When I worked in catechetical publishing a million years ago, our general editor and house curmudgeon-slash-spiritual-director at Benziger was the redoubtable Fr Gerard Weber. Jerry had a mind like a steel trap, a deep devotion to the Church of his Chicago roots, and zero tolerance for the kind of flowery, “feminine” language that so often characterized children’s catechetical texts in the days he was trying to get us all to leave behind. Whenever I strayed into that kind of tweeness, Jerry was sure to scrawl PIOUS TWADDLE! across the manuscript in what looked like a preview of the blood I was going to shed when he caught up with me.

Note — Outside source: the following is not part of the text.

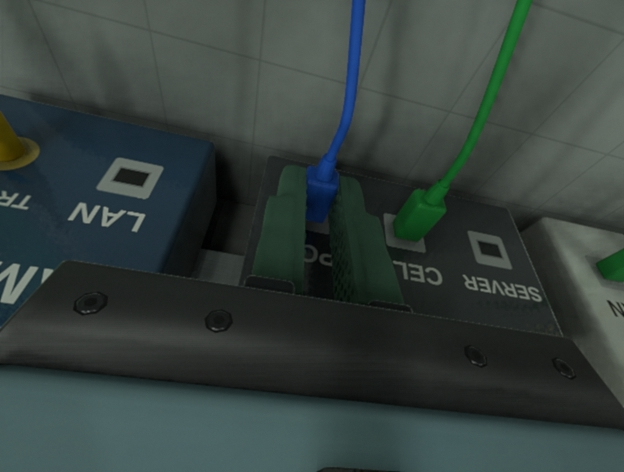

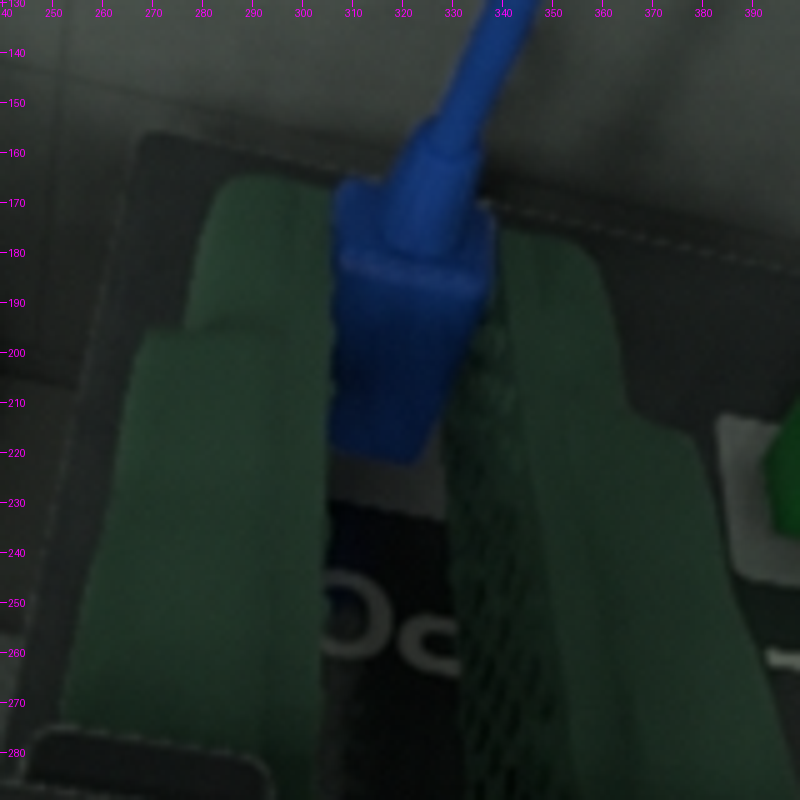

The inoculation took. A year or so ago, when I was asked (wearing my stewardship writing hat) to help The Cunneen Company tailor some of their offertory enhancement materials for use in our diocese, I made the mistake of being a little too frank–or too Jerry–in my critique of what looked to me to be an excess of pious posturing. “I’ve removed most of the egregious twaddle,” I emailed John Cunneen, my client. Through God’s great grace, John has a sense of humor, and he not only forgave the brashness but was so delighted by the phrasing that he had AlphaGraphics New Haven, his related business, whip up egregious twaddle T-shirts for me and a bunch of mutual friends. (You can see them, front and back, in the photo that accompanies this post.)

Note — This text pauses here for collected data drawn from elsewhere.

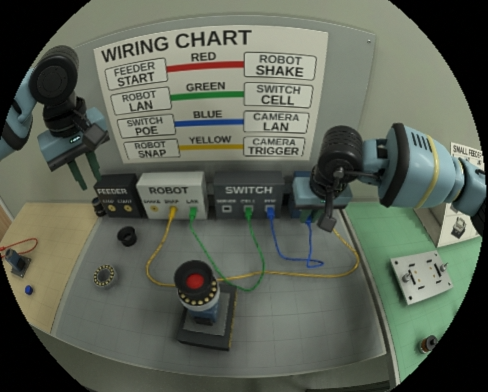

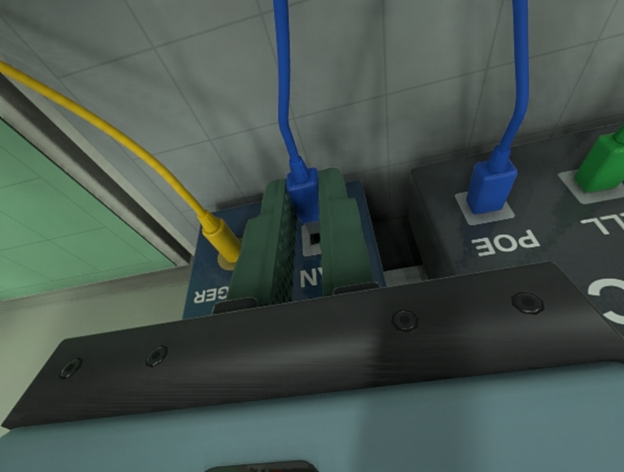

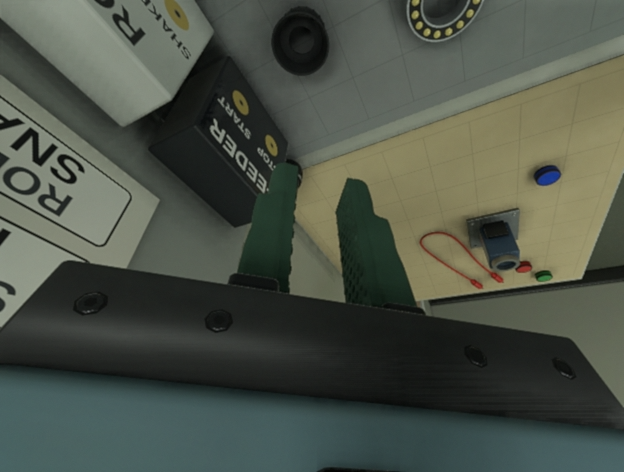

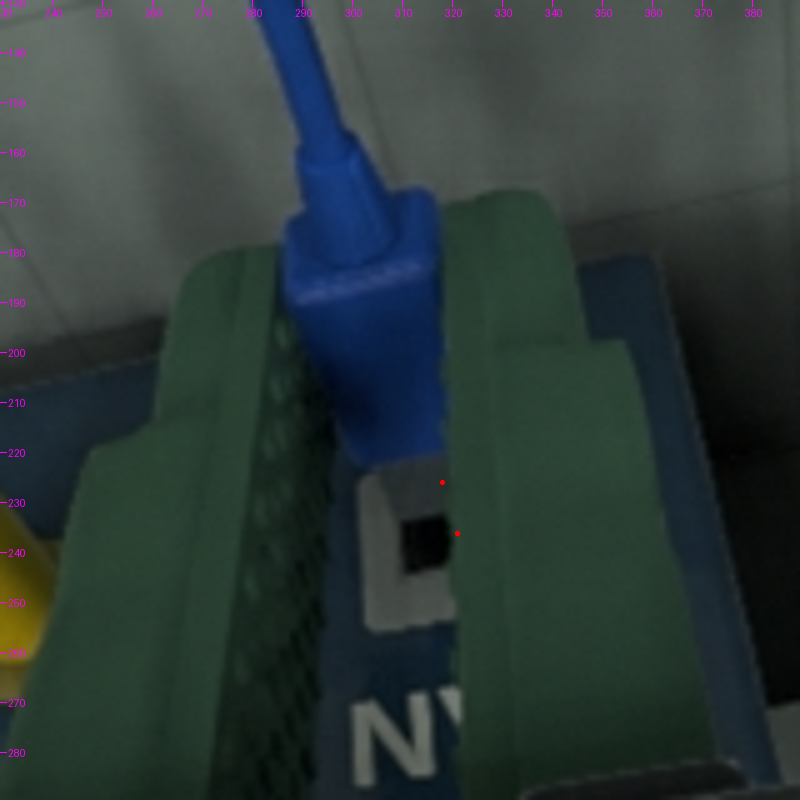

It was only natural, John having provided the marketing hook, for me to name the blog for the shirts. And it will stay that way, because I can’t promise that I’ll avoid being either egregious or twaddly or both in what’s to come.

What I will promise to try to be, for John’s and everybody’s sake, is less dense and tangly. When a friend asked him today if he had seen the blog, John responded that he was following it happily (and appreciating the product placement), but wished I would be clearer. “It’s like sitting next to a scientist on an airplane,” John admitted. “You just nod and act like you get it!” Or as my designer friend Perry is always telling me, “Say more, but with fewer words. A lot fewer words.”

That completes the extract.